Since childhood, I have been passionate about animals. I create art not for the sake of the art, but for the sake of the animals.
My artwork is currently built upon a foundation of digital photography and traditional illustration. These techniques are frequently left to stand independently, but increasingly I combine and transform them into the unlimited possibilities provided by digital imaging. For illustrations I principally utilize charcoal and graphite, and I prefer black and white and sepia tones in my photographic and digital work.
I am compelled to use my artwork to teach people the importance of animals and our relationships with animals, specifically, and nature writ large. I look to answer such questions as: How and why have our beliefs about animals changed over time? How has imagery developed the values that reflect these beliefs, and how can we use art to affect those values for the future? I believe that iconography is important as it serves as a visual metaphor that has rich cultural meaning which can be both reflective of existing values and can communicate values that may precipitate change.
I have been influenced by numerous of professionals from the disciplines of art, science and philosophy. As well, my grandfather and mother were both extremely talented and successful artists in their own right and gave me a healthy respect for the complexities of art and design. My equestrian colleagues helped me to cultivate a reverence for animals, and an understanding that “nothing that is forced can ever be beautiful”. My wonderful - and most loving grandmother always encouraged my enthusiastic passion for animals- and anything else that I wanted in life! And finally, my amazing husband is an inspiration to me, everyday, and he provides unwavering encouragement and support in all of my endeavors. These are the people who have helped me to define and elucidate beauty in nature, art, and life.
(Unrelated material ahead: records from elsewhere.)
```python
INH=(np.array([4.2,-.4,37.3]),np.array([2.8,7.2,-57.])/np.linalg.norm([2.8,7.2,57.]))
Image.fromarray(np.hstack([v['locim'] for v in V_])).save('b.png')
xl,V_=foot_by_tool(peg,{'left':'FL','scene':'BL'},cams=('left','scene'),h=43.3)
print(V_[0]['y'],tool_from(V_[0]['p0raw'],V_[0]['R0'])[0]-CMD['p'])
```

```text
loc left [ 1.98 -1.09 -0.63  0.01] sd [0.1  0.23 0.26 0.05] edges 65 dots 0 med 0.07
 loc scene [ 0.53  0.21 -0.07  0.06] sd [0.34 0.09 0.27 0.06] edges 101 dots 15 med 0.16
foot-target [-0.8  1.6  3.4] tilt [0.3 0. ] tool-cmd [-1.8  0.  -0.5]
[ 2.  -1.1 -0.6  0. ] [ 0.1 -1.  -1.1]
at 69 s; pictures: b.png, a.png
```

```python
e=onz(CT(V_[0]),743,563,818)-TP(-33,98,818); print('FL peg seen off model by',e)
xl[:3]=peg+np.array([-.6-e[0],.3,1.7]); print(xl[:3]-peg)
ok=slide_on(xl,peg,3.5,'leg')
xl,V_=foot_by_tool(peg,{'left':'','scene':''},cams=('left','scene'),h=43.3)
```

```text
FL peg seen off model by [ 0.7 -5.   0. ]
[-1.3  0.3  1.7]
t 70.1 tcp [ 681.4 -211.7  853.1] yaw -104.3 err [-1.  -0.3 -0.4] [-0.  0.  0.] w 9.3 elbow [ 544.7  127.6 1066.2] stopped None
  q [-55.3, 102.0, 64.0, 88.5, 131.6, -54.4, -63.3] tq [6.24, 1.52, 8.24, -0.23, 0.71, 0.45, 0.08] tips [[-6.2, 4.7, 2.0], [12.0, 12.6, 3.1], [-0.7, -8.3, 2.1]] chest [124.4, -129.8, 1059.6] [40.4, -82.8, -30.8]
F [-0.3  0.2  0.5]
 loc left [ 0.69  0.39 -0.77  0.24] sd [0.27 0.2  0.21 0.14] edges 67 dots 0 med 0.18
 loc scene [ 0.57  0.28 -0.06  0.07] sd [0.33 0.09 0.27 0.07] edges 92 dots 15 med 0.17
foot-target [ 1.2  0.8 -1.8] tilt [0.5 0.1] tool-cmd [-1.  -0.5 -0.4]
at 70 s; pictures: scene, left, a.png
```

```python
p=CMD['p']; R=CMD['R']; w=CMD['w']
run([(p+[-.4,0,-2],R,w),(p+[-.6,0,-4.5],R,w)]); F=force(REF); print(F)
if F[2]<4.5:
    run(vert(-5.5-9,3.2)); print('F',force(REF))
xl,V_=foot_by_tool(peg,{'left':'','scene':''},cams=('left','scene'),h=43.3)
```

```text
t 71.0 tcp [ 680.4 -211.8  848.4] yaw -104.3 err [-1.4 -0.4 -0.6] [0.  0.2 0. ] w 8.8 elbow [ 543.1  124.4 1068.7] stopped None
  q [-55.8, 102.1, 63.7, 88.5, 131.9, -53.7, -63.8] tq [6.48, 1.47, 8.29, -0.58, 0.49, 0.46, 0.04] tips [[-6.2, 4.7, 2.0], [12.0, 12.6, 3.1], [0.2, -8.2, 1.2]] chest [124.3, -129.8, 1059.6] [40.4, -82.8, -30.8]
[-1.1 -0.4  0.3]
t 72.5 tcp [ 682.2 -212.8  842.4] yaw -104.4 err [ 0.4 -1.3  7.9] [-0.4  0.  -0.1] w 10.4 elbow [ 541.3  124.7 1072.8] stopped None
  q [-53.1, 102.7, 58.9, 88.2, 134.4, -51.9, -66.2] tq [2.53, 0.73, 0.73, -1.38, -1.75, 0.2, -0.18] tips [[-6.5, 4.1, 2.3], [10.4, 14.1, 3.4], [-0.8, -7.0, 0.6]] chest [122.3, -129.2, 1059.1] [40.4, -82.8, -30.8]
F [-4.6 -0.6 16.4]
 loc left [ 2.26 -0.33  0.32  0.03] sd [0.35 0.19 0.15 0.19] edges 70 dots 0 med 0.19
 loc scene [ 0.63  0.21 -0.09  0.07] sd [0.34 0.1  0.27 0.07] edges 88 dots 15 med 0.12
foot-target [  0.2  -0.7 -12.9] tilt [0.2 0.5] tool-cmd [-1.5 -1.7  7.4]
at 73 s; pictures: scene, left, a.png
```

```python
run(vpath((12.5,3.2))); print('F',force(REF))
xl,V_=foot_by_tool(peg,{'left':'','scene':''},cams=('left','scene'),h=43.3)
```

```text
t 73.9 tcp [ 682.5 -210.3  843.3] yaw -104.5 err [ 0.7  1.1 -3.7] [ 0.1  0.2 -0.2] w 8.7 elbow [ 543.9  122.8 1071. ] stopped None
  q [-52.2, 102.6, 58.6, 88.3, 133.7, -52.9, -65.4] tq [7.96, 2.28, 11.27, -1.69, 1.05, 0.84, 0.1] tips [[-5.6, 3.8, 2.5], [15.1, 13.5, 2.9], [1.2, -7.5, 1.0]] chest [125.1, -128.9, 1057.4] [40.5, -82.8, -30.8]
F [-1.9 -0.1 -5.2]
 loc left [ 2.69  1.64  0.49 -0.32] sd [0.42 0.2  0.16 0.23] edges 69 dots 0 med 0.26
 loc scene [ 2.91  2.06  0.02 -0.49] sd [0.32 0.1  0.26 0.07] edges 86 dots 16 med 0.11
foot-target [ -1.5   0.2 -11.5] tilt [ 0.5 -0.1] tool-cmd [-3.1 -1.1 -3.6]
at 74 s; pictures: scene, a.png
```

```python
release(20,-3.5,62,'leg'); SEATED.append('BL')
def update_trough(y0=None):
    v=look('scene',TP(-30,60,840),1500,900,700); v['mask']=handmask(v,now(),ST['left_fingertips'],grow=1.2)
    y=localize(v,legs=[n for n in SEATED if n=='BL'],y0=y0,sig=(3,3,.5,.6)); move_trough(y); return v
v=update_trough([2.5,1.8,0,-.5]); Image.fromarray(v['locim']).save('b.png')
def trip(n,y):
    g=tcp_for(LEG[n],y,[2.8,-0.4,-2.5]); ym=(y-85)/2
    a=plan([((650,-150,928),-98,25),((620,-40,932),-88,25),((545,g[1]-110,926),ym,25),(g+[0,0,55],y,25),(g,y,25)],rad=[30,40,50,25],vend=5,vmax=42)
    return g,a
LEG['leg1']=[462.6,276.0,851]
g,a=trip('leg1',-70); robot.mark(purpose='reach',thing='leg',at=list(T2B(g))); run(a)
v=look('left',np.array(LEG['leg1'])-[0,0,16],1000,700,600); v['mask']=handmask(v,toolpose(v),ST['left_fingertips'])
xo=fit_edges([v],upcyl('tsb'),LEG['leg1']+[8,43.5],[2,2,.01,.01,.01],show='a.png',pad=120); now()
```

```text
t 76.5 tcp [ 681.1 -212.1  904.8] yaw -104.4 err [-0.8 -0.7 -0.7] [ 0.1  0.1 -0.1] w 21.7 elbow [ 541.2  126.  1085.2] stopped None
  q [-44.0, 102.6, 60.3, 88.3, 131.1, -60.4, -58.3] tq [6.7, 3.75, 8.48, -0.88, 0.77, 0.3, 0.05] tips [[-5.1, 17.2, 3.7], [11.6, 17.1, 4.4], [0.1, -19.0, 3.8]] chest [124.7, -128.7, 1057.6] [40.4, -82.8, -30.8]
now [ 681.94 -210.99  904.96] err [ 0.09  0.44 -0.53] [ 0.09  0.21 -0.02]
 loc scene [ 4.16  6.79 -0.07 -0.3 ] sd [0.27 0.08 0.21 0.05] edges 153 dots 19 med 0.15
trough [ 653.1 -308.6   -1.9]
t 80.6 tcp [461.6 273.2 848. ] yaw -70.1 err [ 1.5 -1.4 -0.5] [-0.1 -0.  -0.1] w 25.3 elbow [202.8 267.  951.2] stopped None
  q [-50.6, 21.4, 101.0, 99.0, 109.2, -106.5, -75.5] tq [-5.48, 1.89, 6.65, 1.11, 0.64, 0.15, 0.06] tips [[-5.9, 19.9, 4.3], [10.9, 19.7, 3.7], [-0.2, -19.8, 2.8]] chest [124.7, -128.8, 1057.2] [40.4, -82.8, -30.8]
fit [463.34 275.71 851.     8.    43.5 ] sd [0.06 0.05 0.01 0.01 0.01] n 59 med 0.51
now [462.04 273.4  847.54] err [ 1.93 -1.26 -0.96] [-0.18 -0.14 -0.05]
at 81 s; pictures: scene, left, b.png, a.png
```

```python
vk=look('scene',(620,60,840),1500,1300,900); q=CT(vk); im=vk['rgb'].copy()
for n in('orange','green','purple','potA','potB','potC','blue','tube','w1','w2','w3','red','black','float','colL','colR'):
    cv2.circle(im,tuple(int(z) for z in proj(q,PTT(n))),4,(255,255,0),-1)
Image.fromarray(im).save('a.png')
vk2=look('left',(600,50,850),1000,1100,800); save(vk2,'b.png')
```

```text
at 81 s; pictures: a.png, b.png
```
I believe that the interdisciplinary nature of art is synergistic in style and process. In one sense, art incorporates work from other academic fields. This serves as a platform to pursue my interests in the sciences (ethology, psychology, anthrozoology, ecology), the humanities (design, history, philosophy, mythology, literature and creative writing), as well as business (specifically, consumer behavior and marketing) as sources of inspiration for my study of art. Second, I believe that interdisciplinary art is less inclined to rely on traditional artistic media. This is appealing to me because I do not subscribe to being yoked to a particular medium. To me, the best medium is the one that works to convey the message or feeling compelled by the subject- whether that is photography, illustration, design, painting, film, creative writing, or some combination of same.
With regard to animal/nature art, I agree with the wildlife artist Carl Brenders, that empathetic depictions of animals and nature evoke strong emotions and may sustain social change to "...affect the future of our planet. It may have only a small effect, but it is a contribution in a certain way to the conservation of our natural world..." Humans do not live in a vacuum. Complexity theory affords an understanding of human behavior as having over-arching and far-reaching effects throughout the environment. Species are webbed closely together within and between niches- a unity that calls for a deeper reflection of humanity and nature. I agree with Darwin’s determination that the differences between humans and other animals are not differences in kind, but of degree. Our role should not be one of “dominator”, but of steward.
It is my intention to create art that encourages a re-vitalized look at these deep-rooted, significant, concepts, as we face what imminently will be an environmental crisis.This environmental crisis has arisen from a progressive disconnect between humanity and nature, fueled, in part, by technological advancement(s) coupled with a growing market-based, consumerist mentality that has promoted a worldview of speed and profit, at the cost of resource exploitation. Global biodiversity is threatened by this tide of "pseudo progress", and we are now faced with the task of preserving the benefits of technology while reversing the trend of adverse environmental impact within a steadily diminishing opportunistic window. We have only recently begun to re-visit and substantively develop a philosophical and pragmatic understanding of the importance of being and acting as true stewards of nature. How does one help to develop, in someone else, what Schweizer has called a "reverence for life" to meet the environmental crisis of the modern era? How do we balance the need for species conservation while maintaining compassion for the welfare of individual animals? I believe that if we more stringently examine historical iconography to reveal and respond to the durable values communicated across generations throughout the world's cultures, we may begin to recognize common metaphors and meanings that relate our responsibility to the world in which we live. Perhaps today, as in the past, the transcendent value of nature may be communicated through the power of art, so that we may- as the Governor of California, Mr. Arnold Schwarzenegger, has urged- "...make environmentalism sexy...", and "...mainstream our efforts and responsibilities..." in ways that are relevant to our time.

Clearly, environmental ethics and our responsibility to the natural world must be addressed promptly and globally. It is my hope that my work will serve as a small, but nonetheless important catalyst for illustrating, compelling and sustaining these concerns and efforts to effect even a small impact for change.
I pursue my artistic and scholarly work as both a journey that will allow me to learn, create and advance my capabilities, and ultimately deliver me to a destination of personal and professional vision that enables me to communicate an ever-more urgent understanding of humanities place and role in nature.